Michelle Malkin

Michelle Malkin

Opinion

Hollywood’s predator problem

Hollywood is sick, sick, sick. Behind its curtain of holier-than-thou progressivism, the entertainment world’s power players have engaged in the most depraved sexual abuse against vulnerable children and teens, according to a growing number of victims. After years of cover-up, the institutional scandal is exploding. Finally.

The latest allegations involve “X-Men” director Bryan Singer and at least three other players in the business: veteran TV executive Garth Ancier, former Disney exec David Neuman and producer Gary Goddard.

Last month, former child actor and model Michael Egan filed civil suits against the men, alleging that they passed around underage boys “like pieces of meat at sex parties” in the late ’90s.

Egan’s X-rated lawsuit exposes a cabal of alleged predators who plied young boys and teens with hard drugs and alcohol before sexually assaulting them.

Egan was repeatedly molested, raped and beaten from the age of 15, he says, at an infamous gay sex mansion in southern California. The mansion was owned by another of Egan’s alleged abusers: scumbag Internet video mogul Marc Collins-Rector.

He’s a registered sex offender who lured young boys online, drugged and raped them, and reportedly threatened them with a gun if they didn’t submit.

Collins-Rector was convicted in 2004 of transporting five underage boys across state lines with the intent of raping them. He was allowed to leave the United States in 2006 by claiming a “brain tumor,” according to The Hollywood Reporter.

The (UK) Sun reported in 2007 that he was “swanning around Britain in a chauffer-driven limo and surrounding himself with young boys.” He can no longer be located, despite supposedly being under police “supervision.”

Egan’s mother reported the abuse to the FBI and LAPD back in 2000, the family’s lawyer, Jeff Herman, says. Nothing was done.

Singer’s lawyer calls Egan’s suit “absurd” and “defamatory.” But the allegations just keep piling up.

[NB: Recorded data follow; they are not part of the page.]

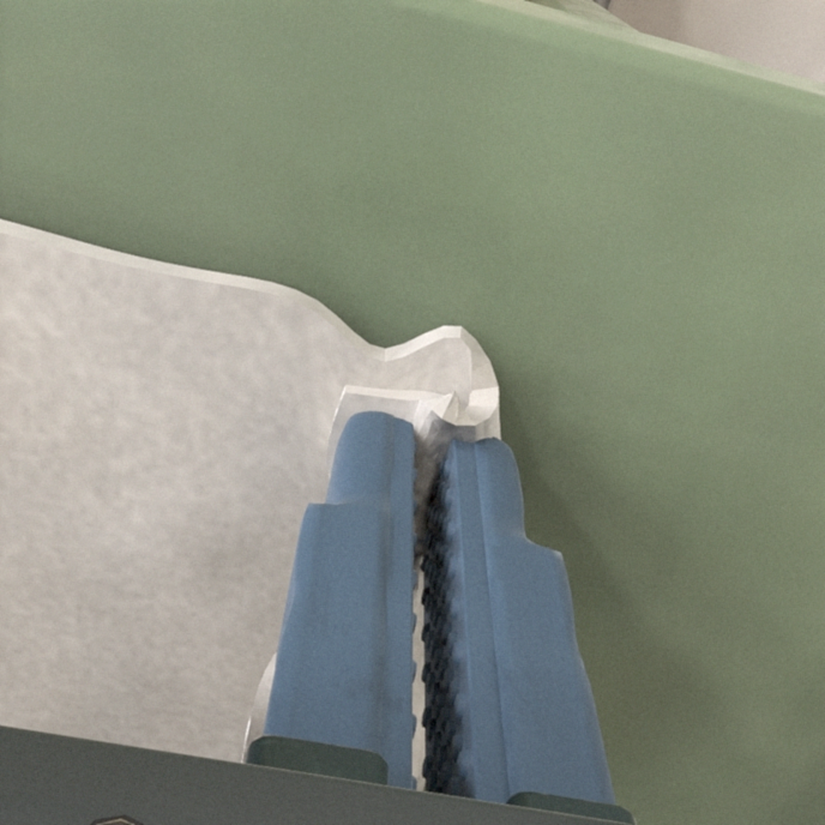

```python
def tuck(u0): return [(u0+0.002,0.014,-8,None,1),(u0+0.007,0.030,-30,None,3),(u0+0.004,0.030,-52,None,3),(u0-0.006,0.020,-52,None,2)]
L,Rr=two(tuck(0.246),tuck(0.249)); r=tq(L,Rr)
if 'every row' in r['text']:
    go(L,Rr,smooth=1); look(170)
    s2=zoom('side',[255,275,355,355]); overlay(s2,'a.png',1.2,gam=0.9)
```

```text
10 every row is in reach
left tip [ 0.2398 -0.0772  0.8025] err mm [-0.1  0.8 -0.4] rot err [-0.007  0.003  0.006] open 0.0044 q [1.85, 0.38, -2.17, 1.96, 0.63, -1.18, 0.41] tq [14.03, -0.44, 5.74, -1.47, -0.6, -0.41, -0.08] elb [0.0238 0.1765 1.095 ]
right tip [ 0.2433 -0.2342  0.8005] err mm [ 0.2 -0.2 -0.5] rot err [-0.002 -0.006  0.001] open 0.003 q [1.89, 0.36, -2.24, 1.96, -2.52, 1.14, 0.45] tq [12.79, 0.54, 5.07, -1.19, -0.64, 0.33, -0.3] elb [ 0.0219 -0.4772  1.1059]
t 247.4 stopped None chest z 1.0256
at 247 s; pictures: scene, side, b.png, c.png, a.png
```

Singer is now the subject of another lawsuit filed this week by a young British man who alleges Singer’s producer pal Gary Goddard groomed him online from the age of 14, raped him at 16 and shared him with Singer after the London premiere of Singer’s movie “Superman Returns” in 2006.

Internet photos have been circulating for years showing Singer with a parade of young boys and men draped around him.

Egan’s claims are especially chilling in light of similarly lurid allegations made 17 years ago on the set of Singer’s movie “Apt Pupil.”

Three boys — ages 14, 16 and 17 — filed suit claiming Singer and his crew forced them to take off peach-colored G-strings and strip naked in a shower scene for the movie. Authorities investigated. The suit was dismissed. Nothing was done.

The alleged child-rape scandal exposed by Egan doesn’t exist in a vacuum:

Last year, former child actor Corey Feldman sounded the alarm on rampant pedophilia in a brave, scathing memoir. He recounted how his best friend and co-star, the late Corey Haim, was sodomized by an older male on a film set.

The boys, fed cocaine by a string of predators, attended parties with Hollywood talent manager and child actors’ rep Marty Weiss. Now a registered sex offender, Weiss pleaded no contest in 2012 to lewd acts on a child under the age of 14. The victim, another young child actor, alleged Weiss sexually assaulted him between 30 and 40 times from the age of 11.

Boy-band impresario Lou Pearlman hosted sleepover parties wearing only a towel and solicited massages from young male singers. “Certain things happened, and it almost destroyed our family,” boy-band star Nick Carter’s mother told Vanity Fair years ago. “I tried to warn everyone.”

Former child actor Todd Bridges (“Diff’rent Strokes”) says he was abused by his agent.

Former teen pop princess Debbie Gibson has spoken of “older male record executives” who hit on her while she was underage.

Despite longstanding allegations of molestation and rape, directors Woody Allen and Roman Polanski still enjoy professional acclaim and adoration of their peers.

Fashion photographer Terry Richardson continues to enjoy the support of Lady Gaga, Beyonce, Rihanna and Miley Cyrus despite years of allegations of misogyny, manipulation and sexual misconduct against young models.

If all of these sickos had been Catholic priests or college fraternity members, we wouldn’t have heard the end of it.

Perhaps the social-justice awareness-raisers in the Hollywood left should take a break from pointing fingers at everyone else — and put a stop to the monsters in their own midst.